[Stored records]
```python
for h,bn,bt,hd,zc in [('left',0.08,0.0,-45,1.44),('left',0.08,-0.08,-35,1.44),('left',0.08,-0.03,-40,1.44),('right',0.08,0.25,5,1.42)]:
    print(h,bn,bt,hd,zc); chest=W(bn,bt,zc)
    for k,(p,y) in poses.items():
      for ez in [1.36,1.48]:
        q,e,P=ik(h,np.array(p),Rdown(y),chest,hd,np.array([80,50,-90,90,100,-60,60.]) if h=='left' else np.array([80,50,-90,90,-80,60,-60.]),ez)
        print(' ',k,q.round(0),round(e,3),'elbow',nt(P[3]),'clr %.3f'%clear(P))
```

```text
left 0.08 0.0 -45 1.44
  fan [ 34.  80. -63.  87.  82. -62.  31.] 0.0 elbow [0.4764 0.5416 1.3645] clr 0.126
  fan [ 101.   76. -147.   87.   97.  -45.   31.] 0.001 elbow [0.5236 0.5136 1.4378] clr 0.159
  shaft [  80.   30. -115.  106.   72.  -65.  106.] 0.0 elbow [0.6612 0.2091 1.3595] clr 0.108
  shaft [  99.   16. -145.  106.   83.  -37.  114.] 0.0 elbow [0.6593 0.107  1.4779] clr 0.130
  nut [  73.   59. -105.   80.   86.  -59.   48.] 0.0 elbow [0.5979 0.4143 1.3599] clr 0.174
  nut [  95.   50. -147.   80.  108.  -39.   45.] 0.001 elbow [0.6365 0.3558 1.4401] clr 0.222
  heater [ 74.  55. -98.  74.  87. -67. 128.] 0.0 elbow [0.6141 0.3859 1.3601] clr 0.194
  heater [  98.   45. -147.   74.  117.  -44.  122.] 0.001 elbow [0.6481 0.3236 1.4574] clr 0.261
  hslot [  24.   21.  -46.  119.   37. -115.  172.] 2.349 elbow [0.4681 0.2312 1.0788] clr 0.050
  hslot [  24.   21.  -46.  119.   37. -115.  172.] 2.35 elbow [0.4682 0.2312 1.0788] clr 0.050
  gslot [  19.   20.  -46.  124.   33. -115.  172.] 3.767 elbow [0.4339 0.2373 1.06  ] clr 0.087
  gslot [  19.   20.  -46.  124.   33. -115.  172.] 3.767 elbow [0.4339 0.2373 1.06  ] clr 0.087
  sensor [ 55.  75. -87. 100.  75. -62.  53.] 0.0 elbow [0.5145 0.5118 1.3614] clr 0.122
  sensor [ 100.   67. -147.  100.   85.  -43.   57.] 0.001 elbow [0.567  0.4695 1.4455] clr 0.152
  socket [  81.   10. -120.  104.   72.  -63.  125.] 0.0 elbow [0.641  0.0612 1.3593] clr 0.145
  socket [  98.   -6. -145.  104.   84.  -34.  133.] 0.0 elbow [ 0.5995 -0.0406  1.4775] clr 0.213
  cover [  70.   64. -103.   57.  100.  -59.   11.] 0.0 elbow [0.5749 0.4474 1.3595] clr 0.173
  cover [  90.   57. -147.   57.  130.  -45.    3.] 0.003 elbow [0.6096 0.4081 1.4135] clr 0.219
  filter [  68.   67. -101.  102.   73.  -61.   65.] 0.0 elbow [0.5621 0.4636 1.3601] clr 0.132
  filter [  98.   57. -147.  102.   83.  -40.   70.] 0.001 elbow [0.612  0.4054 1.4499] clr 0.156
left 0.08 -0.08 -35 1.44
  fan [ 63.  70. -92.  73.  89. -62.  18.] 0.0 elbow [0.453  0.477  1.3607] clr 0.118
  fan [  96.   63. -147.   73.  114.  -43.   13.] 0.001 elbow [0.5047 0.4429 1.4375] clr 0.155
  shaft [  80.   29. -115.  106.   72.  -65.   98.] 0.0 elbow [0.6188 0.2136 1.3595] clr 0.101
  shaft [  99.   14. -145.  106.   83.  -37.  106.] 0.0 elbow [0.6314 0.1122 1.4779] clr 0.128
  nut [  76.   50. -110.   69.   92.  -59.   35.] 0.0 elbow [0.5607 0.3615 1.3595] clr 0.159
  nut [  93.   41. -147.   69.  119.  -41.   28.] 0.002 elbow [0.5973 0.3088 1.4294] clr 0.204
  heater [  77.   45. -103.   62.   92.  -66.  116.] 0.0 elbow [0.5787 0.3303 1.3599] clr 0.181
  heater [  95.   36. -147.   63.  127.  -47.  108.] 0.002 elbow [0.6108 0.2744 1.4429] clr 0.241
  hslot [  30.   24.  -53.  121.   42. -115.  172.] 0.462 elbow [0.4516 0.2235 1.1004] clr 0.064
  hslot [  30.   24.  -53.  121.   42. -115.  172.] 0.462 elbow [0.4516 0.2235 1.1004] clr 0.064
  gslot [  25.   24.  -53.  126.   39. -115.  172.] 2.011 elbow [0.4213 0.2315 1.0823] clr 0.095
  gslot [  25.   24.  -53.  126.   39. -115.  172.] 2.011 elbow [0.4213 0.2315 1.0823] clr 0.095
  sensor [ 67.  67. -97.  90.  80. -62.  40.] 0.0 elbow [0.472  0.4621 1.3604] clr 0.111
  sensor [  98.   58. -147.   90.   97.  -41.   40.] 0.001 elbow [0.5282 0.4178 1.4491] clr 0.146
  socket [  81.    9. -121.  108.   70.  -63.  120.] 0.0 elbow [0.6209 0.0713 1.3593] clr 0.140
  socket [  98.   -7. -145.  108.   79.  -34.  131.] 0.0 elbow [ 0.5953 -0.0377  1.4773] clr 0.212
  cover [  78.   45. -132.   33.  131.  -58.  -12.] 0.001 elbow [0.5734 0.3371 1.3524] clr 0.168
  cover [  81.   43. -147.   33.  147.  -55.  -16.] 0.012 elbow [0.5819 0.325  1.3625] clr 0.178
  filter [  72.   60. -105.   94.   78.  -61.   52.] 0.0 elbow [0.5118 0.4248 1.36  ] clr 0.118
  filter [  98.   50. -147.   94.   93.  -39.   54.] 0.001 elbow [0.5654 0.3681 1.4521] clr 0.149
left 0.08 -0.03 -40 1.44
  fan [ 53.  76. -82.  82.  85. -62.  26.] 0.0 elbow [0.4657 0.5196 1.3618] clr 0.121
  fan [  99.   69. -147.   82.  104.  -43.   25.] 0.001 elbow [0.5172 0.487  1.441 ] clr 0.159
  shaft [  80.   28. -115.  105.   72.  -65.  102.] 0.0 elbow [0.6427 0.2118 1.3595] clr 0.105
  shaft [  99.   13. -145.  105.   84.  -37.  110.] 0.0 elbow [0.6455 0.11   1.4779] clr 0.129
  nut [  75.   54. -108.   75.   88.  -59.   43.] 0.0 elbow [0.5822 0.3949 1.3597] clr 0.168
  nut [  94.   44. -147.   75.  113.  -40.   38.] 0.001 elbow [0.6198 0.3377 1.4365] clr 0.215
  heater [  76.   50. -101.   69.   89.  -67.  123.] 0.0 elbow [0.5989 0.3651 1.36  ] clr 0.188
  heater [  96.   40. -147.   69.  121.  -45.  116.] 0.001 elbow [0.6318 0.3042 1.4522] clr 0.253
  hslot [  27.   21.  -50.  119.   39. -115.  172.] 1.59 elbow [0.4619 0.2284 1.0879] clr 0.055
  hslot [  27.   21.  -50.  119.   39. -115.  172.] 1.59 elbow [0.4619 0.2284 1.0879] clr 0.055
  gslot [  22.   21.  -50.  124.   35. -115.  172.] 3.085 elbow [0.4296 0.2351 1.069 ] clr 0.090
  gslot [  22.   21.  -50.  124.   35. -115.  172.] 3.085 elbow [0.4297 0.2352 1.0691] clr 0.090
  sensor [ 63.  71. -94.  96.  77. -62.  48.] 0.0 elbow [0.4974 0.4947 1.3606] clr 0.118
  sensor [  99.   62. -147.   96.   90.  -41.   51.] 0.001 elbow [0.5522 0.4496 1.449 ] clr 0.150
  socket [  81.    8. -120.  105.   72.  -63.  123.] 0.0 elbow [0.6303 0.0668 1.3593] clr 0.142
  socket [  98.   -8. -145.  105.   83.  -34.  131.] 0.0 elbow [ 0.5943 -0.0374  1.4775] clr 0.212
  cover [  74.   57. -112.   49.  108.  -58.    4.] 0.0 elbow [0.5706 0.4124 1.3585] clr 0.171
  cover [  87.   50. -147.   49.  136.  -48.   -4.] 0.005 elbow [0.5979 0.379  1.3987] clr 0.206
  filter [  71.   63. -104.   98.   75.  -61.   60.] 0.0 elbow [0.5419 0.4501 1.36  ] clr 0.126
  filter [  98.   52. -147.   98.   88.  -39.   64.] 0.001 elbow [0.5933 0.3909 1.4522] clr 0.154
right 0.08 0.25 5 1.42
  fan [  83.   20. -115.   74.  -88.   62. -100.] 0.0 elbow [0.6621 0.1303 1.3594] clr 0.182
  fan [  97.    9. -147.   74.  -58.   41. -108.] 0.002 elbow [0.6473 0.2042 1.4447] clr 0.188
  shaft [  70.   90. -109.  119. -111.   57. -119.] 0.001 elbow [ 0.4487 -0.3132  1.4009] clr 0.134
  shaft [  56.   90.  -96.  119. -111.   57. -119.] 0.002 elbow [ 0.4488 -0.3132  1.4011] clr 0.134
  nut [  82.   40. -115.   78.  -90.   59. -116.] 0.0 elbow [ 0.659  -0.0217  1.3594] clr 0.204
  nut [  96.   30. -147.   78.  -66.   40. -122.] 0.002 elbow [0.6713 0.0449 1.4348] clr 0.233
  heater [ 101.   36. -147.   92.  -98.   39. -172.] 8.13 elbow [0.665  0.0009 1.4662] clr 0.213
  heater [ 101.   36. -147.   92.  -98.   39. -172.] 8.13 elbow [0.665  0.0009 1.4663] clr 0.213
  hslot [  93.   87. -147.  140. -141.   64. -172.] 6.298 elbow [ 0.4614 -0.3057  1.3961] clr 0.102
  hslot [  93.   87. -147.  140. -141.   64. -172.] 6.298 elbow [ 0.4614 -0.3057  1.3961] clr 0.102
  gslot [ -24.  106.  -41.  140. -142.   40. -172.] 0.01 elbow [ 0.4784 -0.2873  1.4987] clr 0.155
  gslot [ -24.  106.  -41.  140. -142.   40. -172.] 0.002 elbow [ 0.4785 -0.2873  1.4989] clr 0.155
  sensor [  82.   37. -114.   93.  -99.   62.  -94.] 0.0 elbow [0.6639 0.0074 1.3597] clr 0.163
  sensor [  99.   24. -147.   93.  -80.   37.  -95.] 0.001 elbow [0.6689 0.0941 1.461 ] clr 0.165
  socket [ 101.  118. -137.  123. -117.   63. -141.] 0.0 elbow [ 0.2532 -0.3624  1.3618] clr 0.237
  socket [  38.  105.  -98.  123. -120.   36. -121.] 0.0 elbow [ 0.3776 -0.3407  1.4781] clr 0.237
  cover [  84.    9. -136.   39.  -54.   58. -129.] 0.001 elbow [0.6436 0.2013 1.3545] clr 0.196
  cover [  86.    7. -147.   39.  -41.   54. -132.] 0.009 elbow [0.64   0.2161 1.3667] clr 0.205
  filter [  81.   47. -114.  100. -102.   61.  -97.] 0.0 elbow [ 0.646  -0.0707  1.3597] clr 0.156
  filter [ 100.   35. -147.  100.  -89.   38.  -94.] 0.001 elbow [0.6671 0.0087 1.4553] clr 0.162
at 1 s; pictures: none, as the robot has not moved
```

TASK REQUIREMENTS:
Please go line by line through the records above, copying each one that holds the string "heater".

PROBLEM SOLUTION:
  heater [ 74.  55. -98.  74.  87. -67. 128.] 0.0 elbow [0.6141 0.3859 1.3601] clr 0.194
  heater [  98.   45. -147.   74.  117.  -44.  122.] 0.001 elbow [0.6481 0.3236 1.4574] clr 0.261
  heater [  77.   45. -103.   62.   92.  -66.  116.] 0.0 elbow [0.5787 0.3303 1.3599] clr 0.181
  heater [  95.   36. -147.   63.  127.  -47.  108.] 0.002 elbow [0.6108 0.2744 1.4429] clr 0.241
  heater [  76.   50. -101.   69.   89.  -67.  123.] 0.0 elbow [0.5989 0.3651 1.36  ] clr 0.188
  heater [  96.   40. -147.   69.  121.  -45.  116.] 0.001 elbow [0.6318 0.3042 1.4522] clr 0.253
  heater [ 101.   36. -147.   92.  -98.   39. -172.] 8.13 elbow [0.665  0.0009 1.4662] clr 0.213
  heater [ 101.   36. -147.   92.  -98.   39. -172.] 8.13 elbow [0.665  0.0009 1.4663] clr 0.213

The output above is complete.